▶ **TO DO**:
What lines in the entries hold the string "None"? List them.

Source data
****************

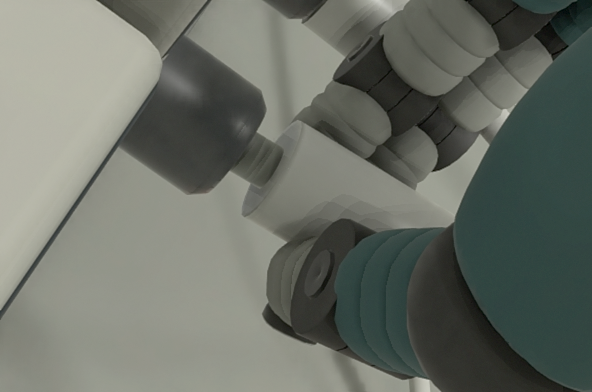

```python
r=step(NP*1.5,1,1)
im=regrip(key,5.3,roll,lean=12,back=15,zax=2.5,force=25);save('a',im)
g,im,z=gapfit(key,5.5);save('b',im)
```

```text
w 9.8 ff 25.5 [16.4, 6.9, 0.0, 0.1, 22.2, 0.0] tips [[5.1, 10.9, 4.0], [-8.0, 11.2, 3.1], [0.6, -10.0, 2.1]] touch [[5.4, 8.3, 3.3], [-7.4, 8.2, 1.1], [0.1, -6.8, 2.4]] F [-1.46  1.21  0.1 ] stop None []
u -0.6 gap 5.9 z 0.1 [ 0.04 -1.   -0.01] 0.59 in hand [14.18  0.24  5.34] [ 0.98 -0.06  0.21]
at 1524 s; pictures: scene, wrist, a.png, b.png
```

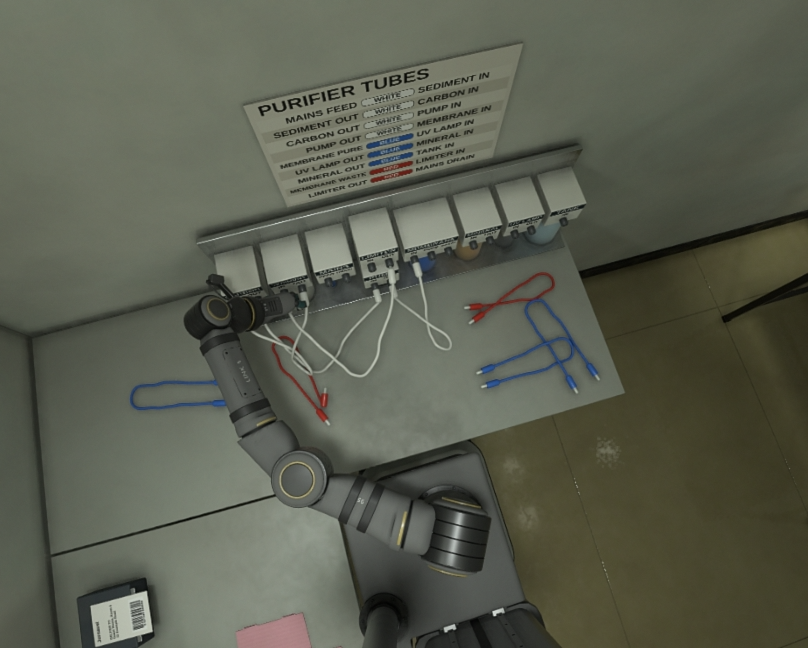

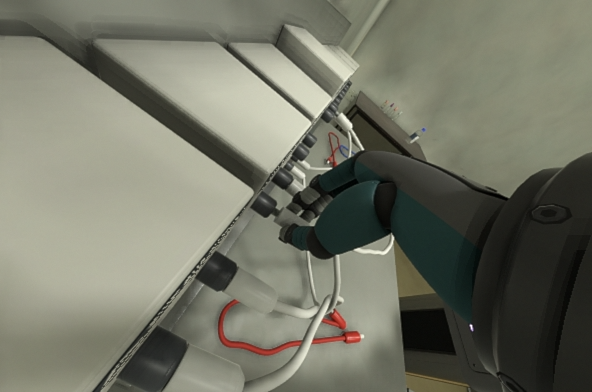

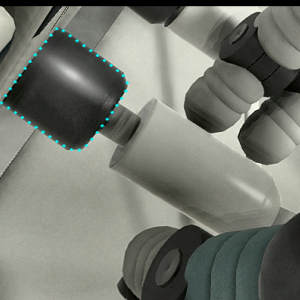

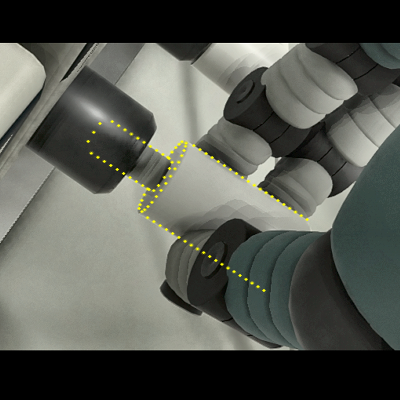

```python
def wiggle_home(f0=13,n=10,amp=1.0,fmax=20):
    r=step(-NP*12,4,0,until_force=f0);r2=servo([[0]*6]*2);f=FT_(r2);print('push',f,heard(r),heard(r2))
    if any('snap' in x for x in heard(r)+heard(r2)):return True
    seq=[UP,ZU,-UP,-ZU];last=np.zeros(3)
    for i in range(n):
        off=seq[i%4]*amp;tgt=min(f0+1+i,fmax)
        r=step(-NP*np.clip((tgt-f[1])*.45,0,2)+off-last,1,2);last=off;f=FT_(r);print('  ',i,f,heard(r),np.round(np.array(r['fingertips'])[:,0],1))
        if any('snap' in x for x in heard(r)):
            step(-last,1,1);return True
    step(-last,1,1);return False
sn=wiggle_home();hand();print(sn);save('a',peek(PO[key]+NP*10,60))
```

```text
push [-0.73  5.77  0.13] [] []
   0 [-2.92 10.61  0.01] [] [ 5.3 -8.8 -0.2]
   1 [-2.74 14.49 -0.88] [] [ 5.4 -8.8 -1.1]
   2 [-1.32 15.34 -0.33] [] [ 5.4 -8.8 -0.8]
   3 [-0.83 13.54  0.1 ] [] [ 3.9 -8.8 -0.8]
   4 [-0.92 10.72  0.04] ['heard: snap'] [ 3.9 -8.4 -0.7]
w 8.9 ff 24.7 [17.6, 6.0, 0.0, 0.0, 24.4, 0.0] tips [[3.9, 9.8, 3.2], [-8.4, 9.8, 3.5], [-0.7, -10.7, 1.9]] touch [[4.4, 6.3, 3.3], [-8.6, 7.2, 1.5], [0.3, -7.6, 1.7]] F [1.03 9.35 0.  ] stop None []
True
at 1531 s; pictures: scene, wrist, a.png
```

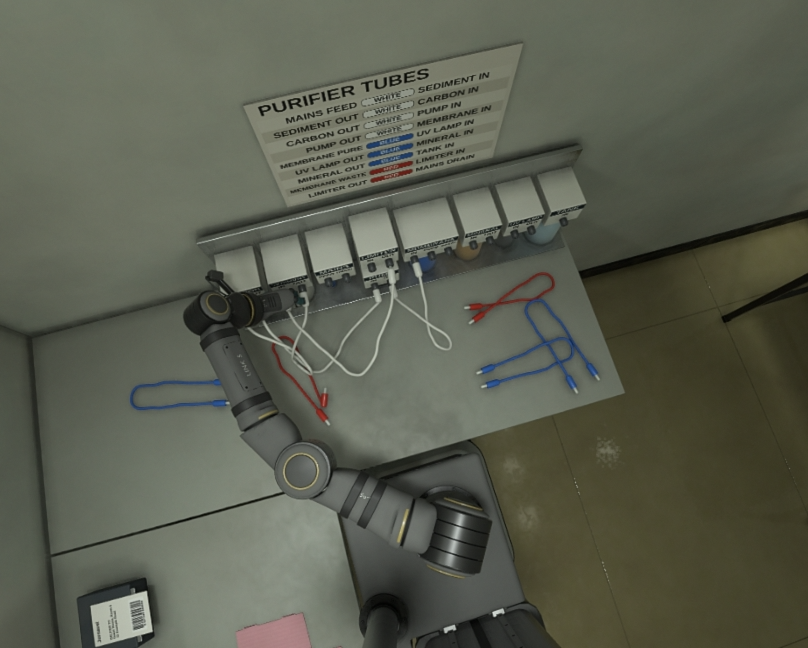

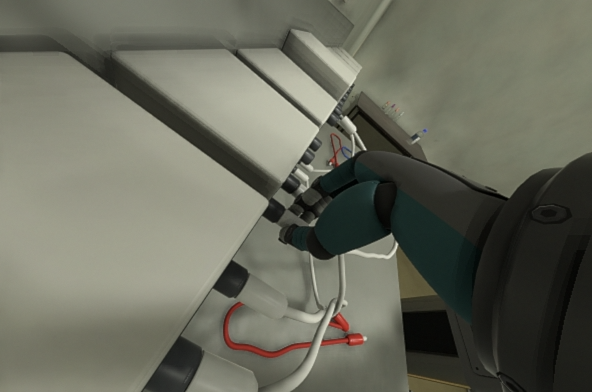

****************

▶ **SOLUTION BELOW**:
w 9.8 ff 25.5 [16.4, 6.9, 0.0, 0.1, 22.2, 0.0] tips [[5.1, 10.9, 4.0], [-8.0, 11.2, 3.1], [0.6, -10.0, 2.1]] touch [[5.4, 8.3, 3.3], [-7.4, 8.2, 1.1], [0.1, -6.8, 2.4]] F [-1.46  1.21  0.1 ] stop None []
w 8.9 ff 24.7 [17.6, 6.0, 0.0, 0.0, 24.4, 0.0] tips [[3.9, 9.8, 3.2], [-8.4, 9.8, 3.5], [-0.7, -10.7, 1.9]] touch [[4.4, 6.3, 3.3], [-8.6, 7.2, 1.5], [0.3, -7.6, 1.7]] F [1.03 9.35 0.  ] stop None []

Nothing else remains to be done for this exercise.